Asymptotic and finite-sample properties of a new simple estimator of cointegrating regressions under near cointegration

  1. Afonso Rodríguez, Julio A.
Revista:
Ecorfan Journal

ISSN: 2007-1582

Año de publicación: 2013

Volumen: 4

Número: 11

Páginas: 1158-1179

Tipo: Artículo

Otras publicaciones en: Ecorfan Journal

Resumen

Asymptotically efficient estimation of a static cointegrating regression represents a critical requirement for later development of valid inferential procedures. Existing methods, such as fully-modified ordinary least-squares (FM-OLS), canonical cointegrating regression (CCR), or dynamic OLS (DOLS), that are asymptotically equivalent, require the choice of several tuning parameters to perform parametric or nonparametric correction of the two sources of bias that contaminate the limiting distribution of the OLS estimates and residuals. The so-called Integrated Modified OLS (IM-OLS) estimation method, recently proposed by Vogelsang and Wagner (2011), avoids these inconveniencies through a simple transformation (integration) of the system variables in the cointegrating regression equation, so that it represents a very appealing alternative estimation procedure that produces asymptotically almost efficient estimates of the model parameter.
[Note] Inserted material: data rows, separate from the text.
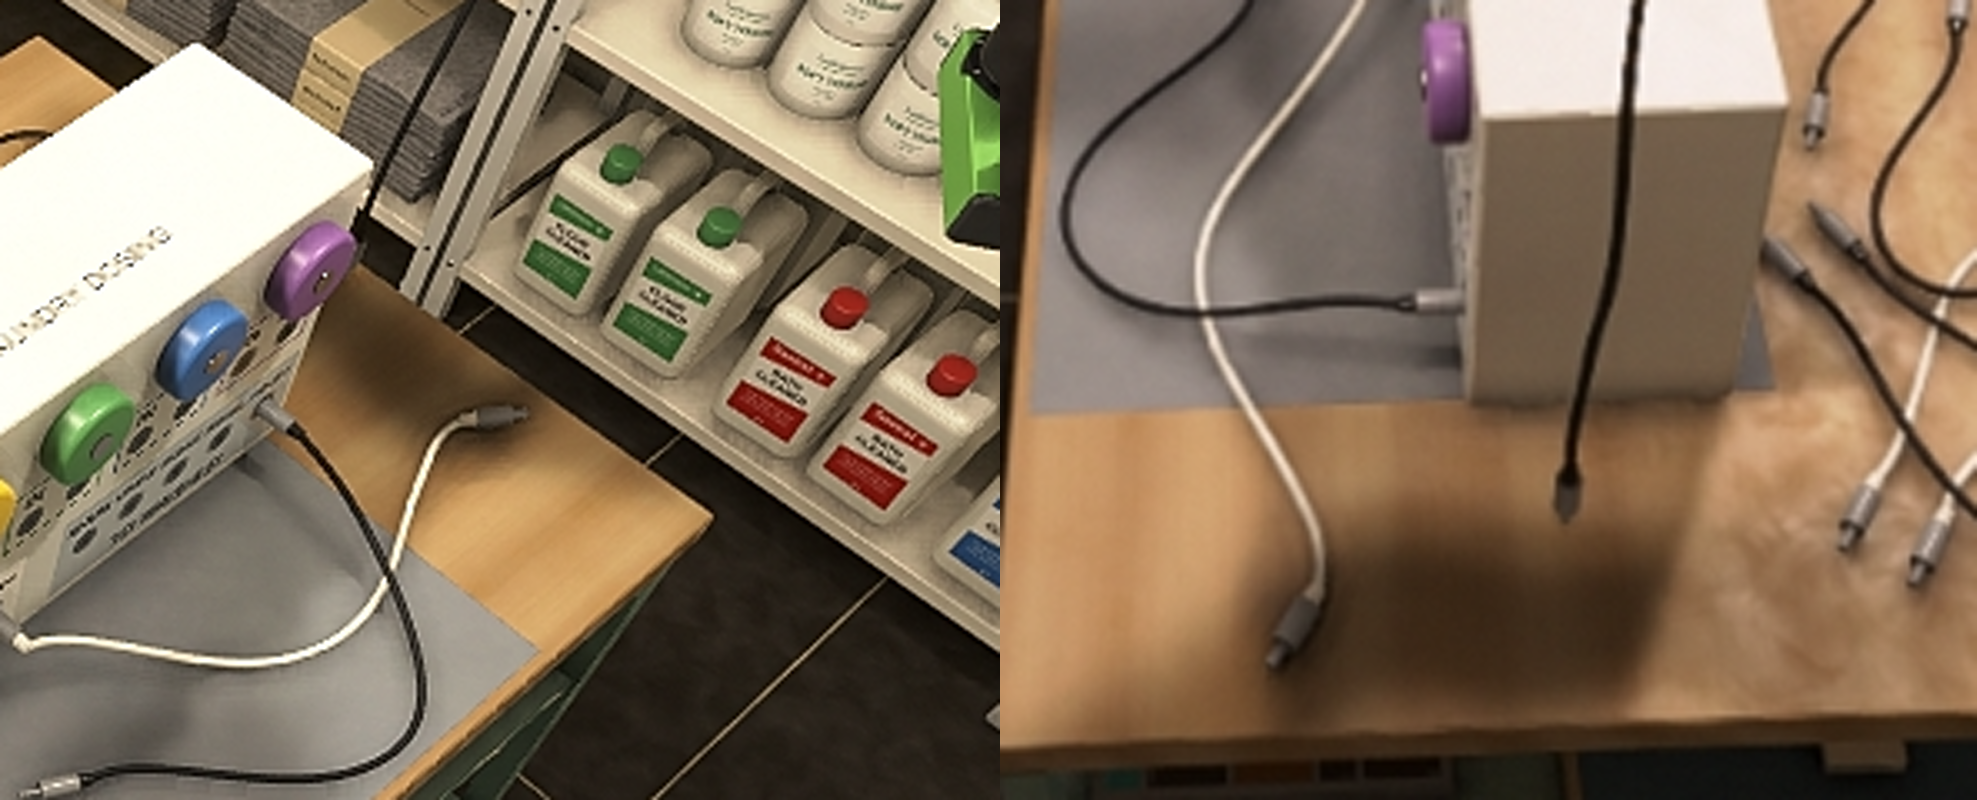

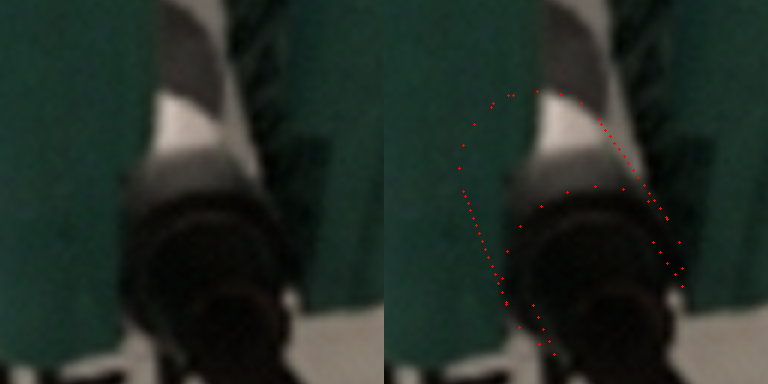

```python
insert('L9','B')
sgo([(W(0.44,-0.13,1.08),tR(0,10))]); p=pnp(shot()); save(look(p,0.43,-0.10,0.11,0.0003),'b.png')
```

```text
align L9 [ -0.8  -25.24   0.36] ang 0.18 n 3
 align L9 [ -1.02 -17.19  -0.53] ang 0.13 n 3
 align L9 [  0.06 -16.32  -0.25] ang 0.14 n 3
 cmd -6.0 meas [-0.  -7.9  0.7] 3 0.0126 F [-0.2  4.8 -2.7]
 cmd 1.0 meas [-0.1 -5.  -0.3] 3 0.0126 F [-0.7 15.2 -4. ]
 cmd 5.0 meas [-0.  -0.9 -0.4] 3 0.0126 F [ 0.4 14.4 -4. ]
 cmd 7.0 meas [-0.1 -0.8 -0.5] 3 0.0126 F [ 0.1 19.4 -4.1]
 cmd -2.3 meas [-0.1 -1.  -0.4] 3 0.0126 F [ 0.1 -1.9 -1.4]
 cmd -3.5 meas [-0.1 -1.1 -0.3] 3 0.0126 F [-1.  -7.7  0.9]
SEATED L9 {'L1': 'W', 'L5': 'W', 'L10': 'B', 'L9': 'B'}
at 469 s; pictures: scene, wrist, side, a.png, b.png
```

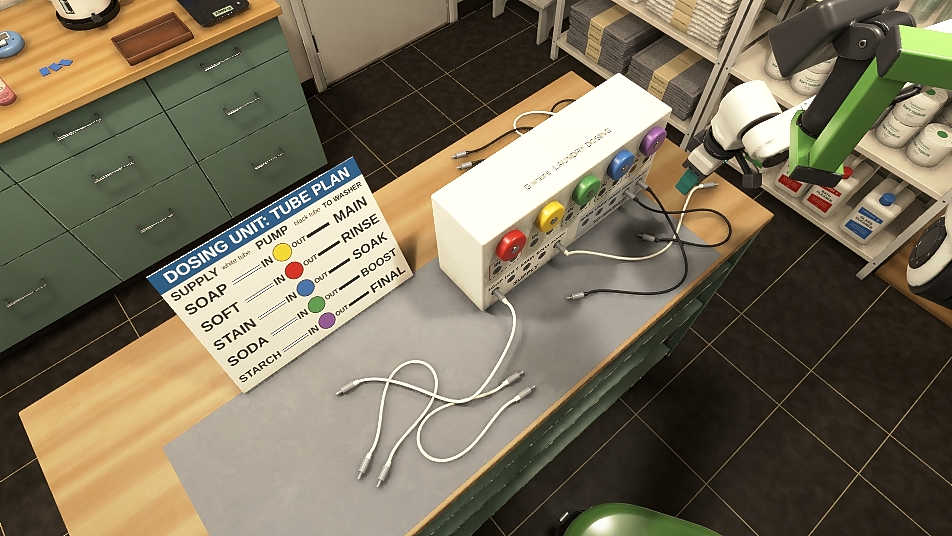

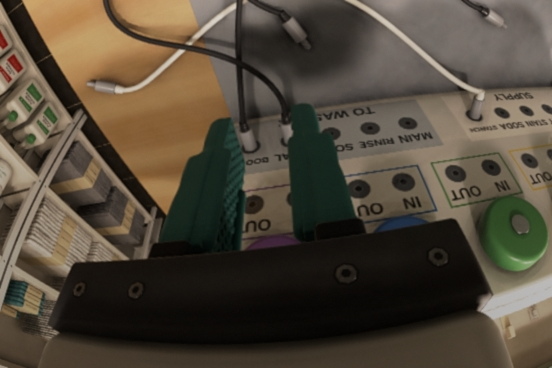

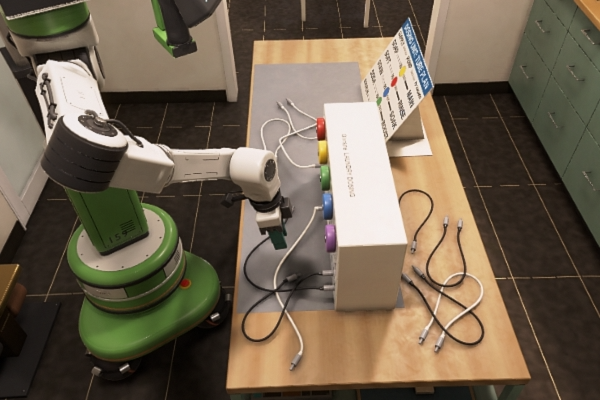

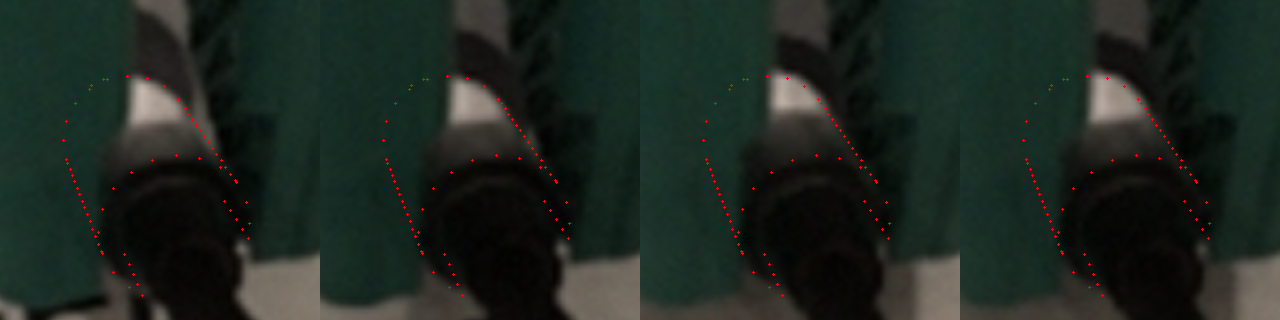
In this paper we study the performance of this estimator, both asymptotically and in finite samples, in the case of near cointegration when mechanism generating the error term of the cointegrating regression equation represents a certain generalization of the I(0) assumption in the standard case. Particularly, we consider three different specifications for the error term that generate a stationary sequence with finite variance in large samples, but are nonstationary for small sample sizes, and a fourth specification known as a stochastically trendless process that represents an intermediate situation between ordinary stationarity and nonstationarity and that determines what has been termed as stochastic cointegration. With this, we characterize the limiting distribution of the IM-OLS estimator, determining the main differences with respect the reference case of stationary cointegration, and evaluate its performance in finite samples as measured by bias and root mean squared error through a small simulation experiment.